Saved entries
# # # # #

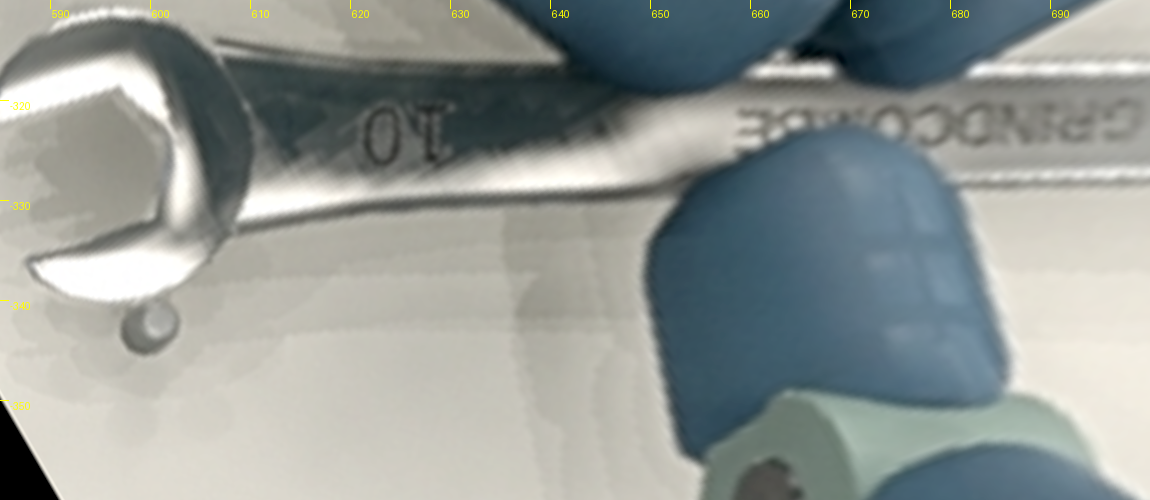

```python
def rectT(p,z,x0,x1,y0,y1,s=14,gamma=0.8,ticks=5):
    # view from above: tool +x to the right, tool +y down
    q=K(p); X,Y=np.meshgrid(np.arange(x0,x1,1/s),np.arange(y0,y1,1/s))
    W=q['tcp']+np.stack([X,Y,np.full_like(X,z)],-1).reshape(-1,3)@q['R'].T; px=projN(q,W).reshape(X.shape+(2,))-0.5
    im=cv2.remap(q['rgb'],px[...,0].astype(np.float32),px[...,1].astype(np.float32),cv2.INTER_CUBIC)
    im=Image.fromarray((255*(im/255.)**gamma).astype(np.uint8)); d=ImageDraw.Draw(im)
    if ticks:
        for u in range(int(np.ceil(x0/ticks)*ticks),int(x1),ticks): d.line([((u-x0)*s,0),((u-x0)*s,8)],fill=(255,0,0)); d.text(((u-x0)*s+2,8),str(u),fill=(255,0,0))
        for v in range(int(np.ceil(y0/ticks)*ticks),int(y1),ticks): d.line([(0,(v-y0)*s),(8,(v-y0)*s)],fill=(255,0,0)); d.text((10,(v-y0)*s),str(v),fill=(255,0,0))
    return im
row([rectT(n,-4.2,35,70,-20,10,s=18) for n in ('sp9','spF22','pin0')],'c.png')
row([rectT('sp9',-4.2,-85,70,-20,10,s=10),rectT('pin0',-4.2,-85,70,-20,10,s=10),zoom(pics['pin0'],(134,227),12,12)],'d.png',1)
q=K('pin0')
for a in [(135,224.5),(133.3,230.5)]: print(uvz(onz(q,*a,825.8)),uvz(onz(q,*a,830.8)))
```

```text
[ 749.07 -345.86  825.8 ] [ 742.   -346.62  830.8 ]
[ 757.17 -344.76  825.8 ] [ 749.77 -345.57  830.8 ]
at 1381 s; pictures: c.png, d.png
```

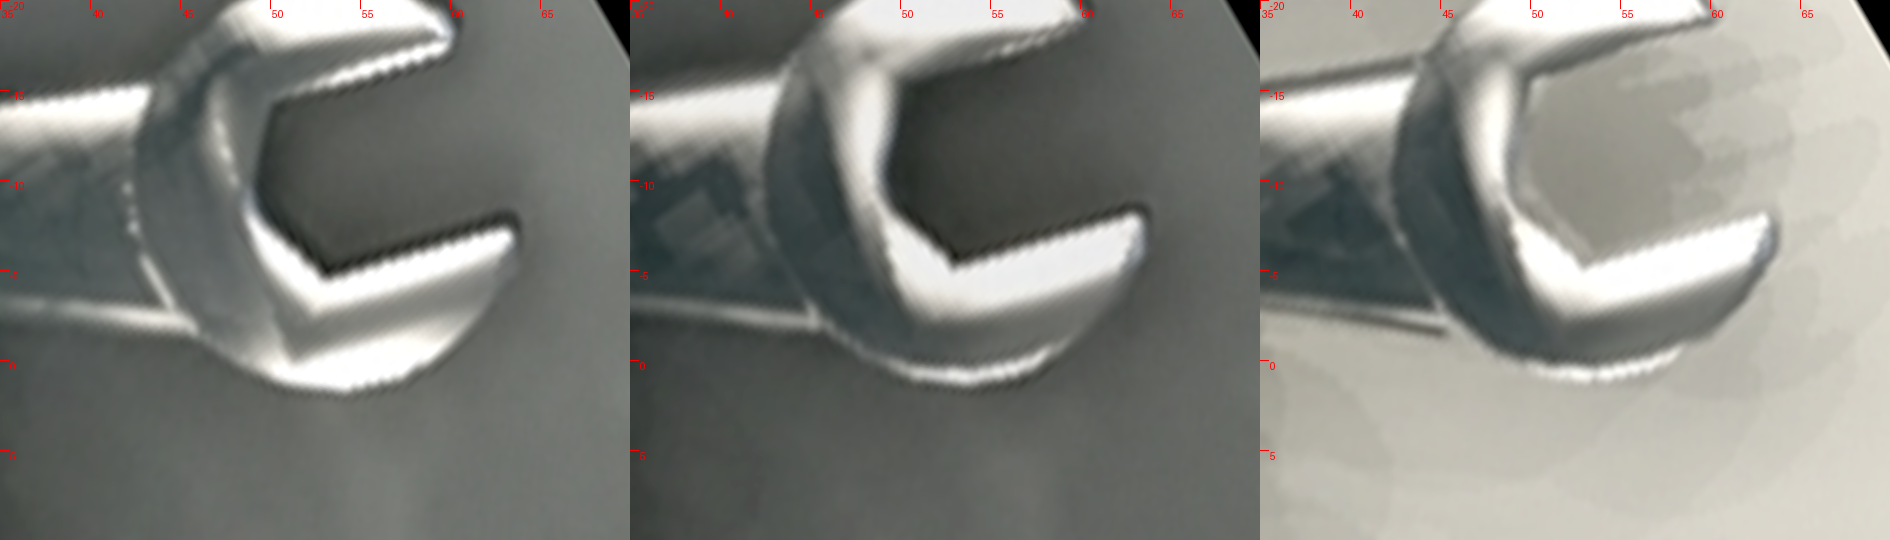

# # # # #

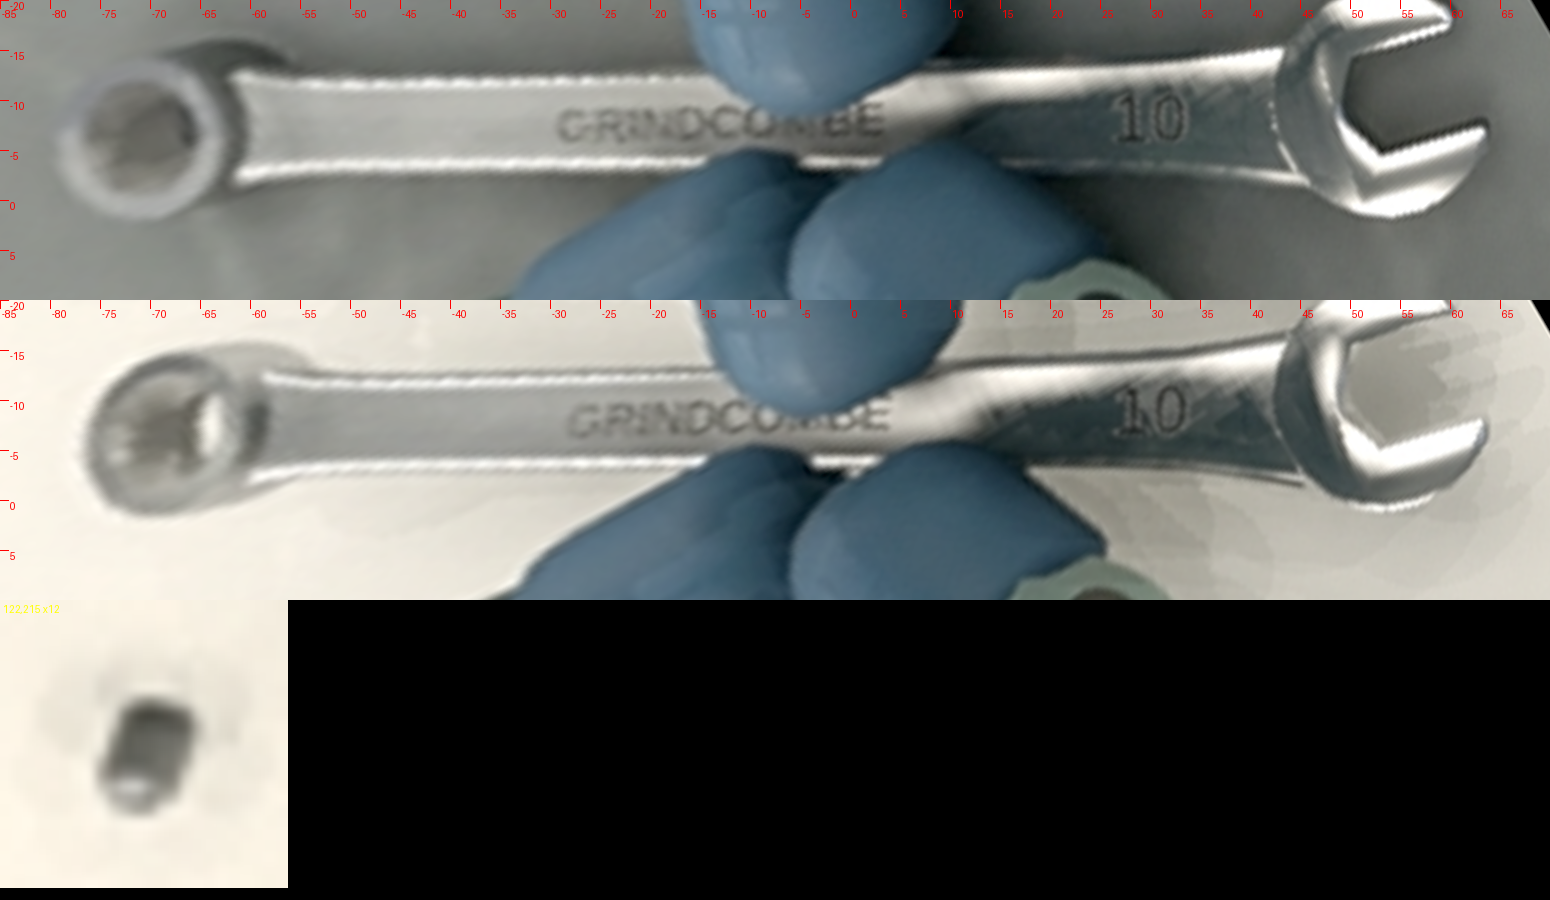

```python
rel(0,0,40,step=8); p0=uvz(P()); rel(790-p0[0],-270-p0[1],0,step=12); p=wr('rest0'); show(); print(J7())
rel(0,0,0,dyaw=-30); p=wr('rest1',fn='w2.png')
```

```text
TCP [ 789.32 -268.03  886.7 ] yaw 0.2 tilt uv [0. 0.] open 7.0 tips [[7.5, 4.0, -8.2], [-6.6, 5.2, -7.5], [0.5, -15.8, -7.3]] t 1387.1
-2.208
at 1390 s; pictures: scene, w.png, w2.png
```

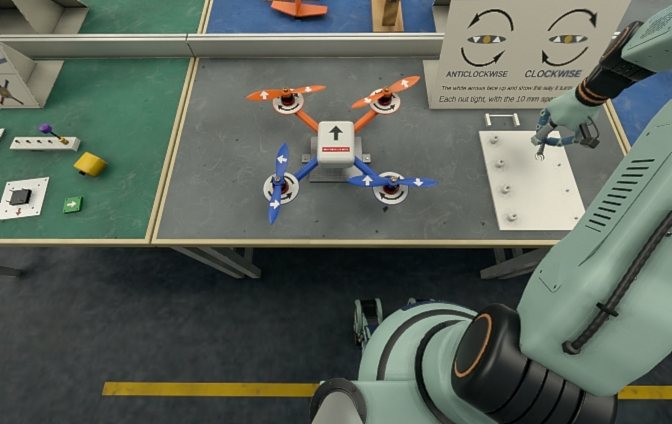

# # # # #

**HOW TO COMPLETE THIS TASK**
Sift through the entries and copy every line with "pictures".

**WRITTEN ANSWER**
at 1381 s; pictures: c.png, d.png
at 1390 s; pictures: scene, w.png, w2.png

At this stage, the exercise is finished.